Enfin elle rejoint son mari jusqu’en décembre 1799.

Apparues récemment en vente publique, les deux dernières lettres qui suivent sont d’une même écriture. Elles sont adressées à Louis-Guillaume Otto quelques jours avant le 18 brumaire de l’an VIII et restent énigmatiques. L’une est anonyme, l’autre porte une signature : « Murquin ».

                                                                                                                                                                                                                                                Paris le 28 octobre 1799


Je profite enfin d’une bonne occasion pour vous dire que l’on est ici très content de vous, que vous pouvez compter sur Sieyès et Reinhard et que j’ai prouvé à tout le monde que vous ne devez plus servir en sous ordre. Sieyès est très conséquent pour ses amis : je regrette seulement de ne pouvoir lui parler à notre aise comme à Berlin : c’est lui qui mène la haute politique à l’intérieur, et toutes les affaires du dehors. C’est lui qui fera la paix et il m’a assuré
qu’il la veut, et qu’il la fera. Je suis très content de Reinhard : c’est justement l’homme qu’il me faut à tous égards : c’est aussi celui qu’il fallait à Sieyès.

Sandoz sans doute doit mander souvent bien des fables comme des vérités : il croit que Talleyrand ira à Berlin : que Bonaparte et Sieyès s’occupent de changer la forme de la Constitution en réduisant à trois les Directeurs, à 55 les cinq-cents, et à 15 les anciens : que l’on fait des propositions de paix au Duc d’York, ce qui expliquerait  la générosité de votre capitulation : qu’il existe déjà des pourparlers avec l’Autriche : que l’on s’arrangera tout à coup avec Tugut, et tout plein d’autres bruits populaires. Pour deviner, il faut annoncer tous les cas possibles : il faut bien qu’il en arrive quel qu’un. Ce qui est sûr, c’est que l’on va renforcer l’armée du Rhin des 30 mille hommes qui se portaient sur la Hollande ; que celle-ci va travailler à obtenir pour de l’argent sa neutralité : que les grands corps vont se porter en Allemagne :que l’on ne craint plus la Prusse : que Sandoz a présenté sa note en désistant ( ?) de l’occupation militaire : qu’on ne lui a pas encore répondu, et que peut-être on insistera ici à refuser même l’occupation civile, et que l’on proposera un arrangement final qui tranche toutes les difficultés pour l’avenir : que la coalition est en désarroi : que la Suisse est purgée d’ennemis ; que nous attendons aujourd’hui la nouvelle d’une attaque faite par Massena sur les Grisons : que Tugut doit se presser de finir : et que la campagne prochaine sera terrible.
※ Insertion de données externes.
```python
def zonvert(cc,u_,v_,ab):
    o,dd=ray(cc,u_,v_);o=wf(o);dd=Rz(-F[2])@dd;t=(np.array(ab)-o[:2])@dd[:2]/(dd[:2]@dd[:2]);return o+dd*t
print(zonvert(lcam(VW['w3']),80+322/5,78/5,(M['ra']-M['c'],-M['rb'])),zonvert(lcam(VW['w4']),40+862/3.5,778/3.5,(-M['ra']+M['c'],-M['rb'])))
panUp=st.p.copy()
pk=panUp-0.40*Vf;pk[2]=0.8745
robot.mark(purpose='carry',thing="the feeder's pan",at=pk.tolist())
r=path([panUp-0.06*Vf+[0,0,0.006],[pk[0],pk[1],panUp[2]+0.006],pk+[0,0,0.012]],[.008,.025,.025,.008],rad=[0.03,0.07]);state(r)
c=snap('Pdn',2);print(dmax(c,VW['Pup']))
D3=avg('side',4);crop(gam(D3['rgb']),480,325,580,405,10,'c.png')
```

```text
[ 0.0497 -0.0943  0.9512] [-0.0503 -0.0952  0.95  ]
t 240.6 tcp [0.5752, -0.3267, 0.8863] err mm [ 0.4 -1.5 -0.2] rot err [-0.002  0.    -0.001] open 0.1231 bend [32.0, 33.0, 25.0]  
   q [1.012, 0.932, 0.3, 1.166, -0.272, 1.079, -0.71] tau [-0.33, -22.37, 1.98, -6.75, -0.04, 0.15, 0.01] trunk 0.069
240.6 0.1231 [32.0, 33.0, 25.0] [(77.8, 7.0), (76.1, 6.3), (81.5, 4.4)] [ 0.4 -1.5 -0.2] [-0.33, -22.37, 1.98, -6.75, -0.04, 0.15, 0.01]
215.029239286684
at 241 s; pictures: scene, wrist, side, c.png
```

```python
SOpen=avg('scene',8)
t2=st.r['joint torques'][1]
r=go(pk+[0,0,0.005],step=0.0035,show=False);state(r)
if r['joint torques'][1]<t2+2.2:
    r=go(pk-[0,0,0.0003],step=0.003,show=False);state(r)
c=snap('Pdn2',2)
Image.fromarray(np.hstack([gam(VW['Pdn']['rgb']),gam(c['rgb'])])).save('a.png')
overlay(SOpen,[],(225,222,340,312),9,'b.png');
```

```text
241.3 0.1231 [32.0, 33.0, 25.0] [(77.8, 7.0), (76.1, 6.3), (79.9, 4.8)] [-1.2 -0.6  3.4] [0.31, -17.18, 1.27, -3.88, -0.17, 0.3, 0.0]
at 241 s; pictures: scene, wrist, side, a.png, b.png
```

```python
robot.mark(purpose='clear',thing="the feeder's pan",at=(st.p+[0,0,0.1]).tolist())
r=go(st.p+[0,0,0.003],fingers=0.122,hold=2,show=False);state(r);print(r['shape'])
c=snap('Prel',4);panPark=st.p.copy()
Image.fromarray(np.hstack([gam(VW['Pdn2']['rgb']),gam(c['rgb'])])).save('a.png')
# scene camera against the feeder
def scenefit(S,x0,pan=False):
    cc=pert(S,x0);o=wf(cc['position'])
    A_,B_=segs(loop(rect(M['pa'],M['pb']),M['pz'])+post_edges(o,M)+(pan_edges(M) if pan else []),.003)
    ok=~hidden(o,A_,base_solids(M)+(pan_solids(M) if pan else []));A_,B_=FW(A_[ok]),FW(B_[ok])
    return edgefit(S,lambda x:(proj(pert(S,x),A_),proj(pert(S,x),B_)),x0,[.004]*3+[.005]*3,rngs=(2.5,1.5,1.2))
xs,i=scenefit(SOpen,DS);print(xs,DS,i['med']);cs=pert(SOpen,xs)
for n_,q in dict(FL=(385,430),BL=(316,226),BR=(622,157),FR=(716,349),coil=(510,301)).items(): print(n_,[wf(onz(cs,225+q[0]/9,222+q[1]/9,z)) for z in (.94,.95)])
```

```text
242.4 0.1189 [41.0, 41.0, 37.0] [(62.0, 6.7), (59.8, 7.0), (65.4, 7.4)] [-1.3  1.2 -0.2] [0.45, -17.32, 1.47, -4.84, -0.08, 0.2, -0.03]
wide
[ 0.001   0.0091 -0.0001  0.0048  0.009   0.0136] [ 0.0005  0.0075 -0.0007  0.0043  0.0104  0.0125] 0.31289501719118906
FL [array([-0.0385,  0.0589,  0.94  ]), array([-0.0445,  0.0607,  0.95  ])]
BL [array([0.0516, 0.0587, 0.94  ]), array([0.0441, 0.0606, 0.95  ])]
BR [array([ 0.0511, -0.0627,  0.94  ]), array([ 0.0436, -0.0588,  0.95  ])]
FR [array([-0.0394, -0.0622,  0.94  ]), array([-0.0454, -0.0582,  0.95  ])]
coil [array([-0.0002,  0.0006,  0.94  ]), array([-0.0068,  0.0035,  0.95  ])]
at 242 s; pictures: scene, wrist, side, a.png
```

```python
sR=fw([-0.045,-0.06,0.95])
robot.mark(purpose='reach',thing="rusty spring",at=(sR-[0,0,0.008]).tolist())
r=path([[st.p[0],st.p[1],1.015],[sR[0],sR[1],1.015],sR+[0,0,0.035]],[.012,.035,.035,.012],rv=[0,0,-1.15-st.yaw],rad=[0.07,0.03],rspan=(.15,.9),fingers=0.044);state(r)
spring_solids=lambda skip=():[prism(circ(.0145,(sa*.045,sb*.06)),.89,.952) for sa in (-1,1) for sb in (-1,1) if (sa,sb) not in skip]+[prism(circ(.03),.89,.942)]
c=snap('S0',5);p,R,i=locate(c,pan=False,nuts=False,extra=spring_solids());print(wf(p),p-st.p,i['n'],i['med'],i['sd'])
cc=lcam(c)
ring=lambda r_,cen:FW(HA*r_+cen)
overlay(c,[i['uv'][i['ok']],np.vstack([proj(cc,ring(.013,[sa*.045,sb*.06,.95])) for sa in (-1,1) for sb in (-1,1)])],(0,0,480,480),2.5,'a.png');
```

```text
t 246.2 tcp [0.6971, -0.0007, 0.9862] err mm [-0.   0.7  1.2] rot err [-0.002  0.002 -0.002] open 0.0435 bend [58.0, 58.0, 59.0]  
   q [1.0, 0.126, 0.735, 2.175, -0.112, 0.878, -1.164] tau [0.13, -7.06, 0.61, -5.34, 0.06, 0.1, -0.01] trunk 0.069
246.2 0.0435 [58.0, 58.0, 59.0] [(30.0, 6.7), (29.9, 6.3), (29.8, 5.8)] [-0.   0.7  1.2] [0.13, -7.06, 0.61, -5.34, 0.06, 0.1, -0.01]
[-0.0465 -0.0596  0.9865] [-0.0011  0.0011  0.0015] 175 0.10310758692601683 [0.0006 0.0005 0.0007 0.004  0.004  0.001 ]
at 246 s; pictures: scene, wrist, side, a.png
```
Sieyès vraiment a sauvé la France : les Jacobins sont battus ; ils disparaissent. L’Egypte est assurée :il y a encore 24 mille Français. Le gouvernement se renforce tous les jours. Guillemardet est rappelé : son successeur n’est pas encore désigné : l’on parle de Quinette. Reinhard s’intéresse pour Bourgoing : mais j’en doute. O’Farril partira sous huit jours : vous en serez très content. Madame est aussi raisonnable que lui : on les trouvera peut-être à Berlin trop amis des Français, tant mieux pour vous. Je ne suis pas encore bien au fait du terrain : d’ailleurs les affaires, les plaisirs, le ménage font passer le temps bien vite.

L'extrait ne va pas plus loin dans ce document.